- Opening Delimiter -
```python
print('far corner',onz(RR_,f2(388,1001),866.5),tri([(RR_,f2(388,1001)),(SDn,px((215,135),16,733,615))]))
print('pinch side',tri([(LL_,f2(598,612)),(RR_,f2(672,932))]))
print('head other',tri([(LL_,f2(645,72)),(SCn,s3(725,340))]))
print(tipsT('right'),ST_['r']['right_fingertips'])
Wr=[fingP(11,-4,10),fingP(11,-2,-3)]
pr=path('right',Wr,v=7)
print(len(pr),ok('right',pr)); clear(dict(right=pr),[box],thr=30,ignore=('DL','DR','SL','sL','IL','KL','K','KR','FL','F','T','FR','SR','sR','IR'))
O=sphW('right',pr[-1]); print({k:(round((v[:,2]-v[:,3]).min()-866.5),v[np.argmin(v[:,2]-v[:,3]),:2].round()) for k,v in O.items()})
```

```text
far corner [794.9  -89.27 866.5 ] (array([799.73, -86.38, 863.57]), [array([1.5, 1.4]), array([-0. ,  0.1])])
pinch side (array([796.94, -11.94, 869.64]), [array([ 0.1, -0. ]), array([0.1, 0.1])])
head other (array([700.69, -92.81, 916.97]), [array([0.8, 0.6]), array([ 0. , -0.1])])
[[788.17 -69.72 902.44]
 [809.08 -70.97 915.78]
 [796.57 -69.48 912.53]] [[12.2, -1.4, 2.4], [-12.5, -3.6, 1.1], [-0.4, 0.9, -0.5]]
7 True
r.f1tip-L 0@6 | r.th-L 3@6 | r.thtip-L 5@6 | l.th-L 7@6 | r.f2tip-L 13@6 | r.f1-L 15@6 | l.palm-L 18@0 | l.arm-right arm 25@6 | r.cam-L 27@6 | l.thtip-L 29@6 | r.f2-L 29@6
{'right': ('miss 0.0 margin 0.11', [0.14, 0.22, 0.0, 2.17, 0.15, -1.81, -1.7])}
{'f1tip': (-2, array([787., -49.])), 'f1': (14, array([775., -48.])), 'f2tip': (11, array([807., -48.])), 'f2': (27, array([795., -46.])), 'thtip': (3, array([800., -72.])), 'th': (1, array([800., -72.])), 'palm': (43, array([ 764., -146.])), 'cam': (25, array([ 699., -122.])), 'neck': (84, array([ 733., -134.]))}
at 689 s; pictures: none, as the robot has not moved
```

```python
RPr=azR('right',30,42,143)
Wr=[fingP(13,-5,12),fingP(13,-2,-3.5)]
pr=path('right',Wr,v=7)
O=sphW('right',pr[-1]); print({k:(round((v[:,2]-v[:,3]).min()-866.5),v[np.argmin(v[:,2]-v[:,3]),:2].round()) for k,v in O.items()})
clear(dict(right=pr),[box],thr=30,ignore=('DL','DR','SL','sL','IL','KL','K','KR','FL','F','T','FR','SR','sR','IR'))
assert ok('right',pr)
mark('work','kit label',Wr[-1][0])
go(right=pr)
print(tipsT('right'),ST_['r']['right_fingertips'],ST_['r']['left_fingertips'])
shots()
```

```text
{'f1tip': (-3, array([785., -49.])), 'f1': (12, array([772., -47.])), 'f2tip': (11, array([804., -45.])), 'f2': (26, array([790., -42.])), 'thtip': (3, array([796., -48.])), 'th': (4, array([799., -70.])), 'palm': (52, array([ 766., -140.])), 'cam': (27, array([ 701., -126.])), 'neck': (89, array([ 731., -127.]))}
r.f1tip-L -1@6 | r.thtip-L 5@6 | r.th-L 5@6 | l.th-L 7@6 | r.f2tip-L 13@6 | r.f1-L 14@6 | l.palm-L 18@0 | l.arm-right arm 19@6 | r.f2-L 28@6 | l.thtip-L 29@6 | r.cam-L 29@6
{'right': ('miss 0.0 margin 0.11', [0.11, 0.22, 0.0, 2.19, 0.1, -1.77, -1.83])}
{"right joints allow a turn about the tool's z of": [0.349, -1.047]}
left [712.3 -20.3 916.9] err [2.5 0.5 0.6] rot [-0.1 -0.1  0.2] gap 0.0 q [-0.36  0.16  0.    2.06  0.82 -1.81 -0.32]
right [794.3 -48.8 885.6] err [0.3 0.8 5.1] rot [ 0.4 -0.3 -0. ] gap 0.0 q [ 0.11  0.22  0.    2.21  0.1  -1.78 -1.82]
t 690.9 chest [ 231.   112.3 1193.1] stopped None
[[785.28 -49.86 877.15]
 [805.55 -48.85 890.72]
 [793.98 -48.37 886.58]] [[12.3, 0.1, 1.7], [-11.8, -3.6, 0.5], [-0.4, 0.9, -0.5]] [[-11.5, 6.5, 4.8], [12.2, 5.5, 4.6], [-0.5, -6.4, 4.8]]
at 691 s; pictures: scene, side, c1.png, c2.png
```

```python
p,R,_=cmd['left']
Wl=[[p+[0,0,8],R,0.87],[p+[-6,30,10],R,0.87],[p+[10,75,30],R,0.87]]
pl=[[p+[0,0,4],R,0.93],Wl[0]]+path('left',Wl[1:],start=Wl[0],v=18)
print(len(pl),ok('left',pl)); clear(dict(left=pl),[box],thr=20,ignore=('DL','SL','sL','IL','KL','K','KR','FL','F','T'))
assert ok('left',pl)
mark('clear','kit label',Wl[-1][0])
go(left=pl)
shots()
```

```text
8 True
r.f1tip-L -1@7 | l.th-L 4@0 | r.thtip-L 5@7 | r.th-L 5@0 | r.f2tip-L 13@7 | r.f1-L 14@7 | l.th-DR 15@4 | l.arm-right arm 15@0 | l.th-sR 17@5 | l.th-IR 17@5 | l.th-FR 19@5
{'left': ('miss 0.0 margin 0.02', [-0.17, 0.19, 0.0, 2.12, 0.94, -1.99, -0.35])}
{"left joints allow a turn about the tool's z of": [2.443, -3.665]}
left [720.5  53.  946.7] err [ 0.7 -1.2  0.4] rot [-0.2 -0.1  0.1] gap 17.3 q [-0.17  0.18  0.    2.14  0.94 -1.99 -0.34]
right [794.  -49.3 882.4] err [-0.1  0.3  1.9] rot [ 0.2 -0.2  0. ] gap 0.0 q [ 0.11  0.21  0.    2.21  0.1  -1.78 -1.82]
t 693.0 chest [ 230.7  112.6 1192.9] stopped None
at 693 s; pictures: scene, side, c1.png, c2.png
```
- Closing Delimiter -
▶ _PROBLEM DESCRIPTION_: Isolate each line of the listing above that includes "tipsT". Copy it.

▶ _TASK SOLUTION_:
print(tipsT('right'),ST_['r']['right_fingertips'])
print(tipsT('right'),ST_['r']['right_fingertips'],ST_['r']['left_fingertips'])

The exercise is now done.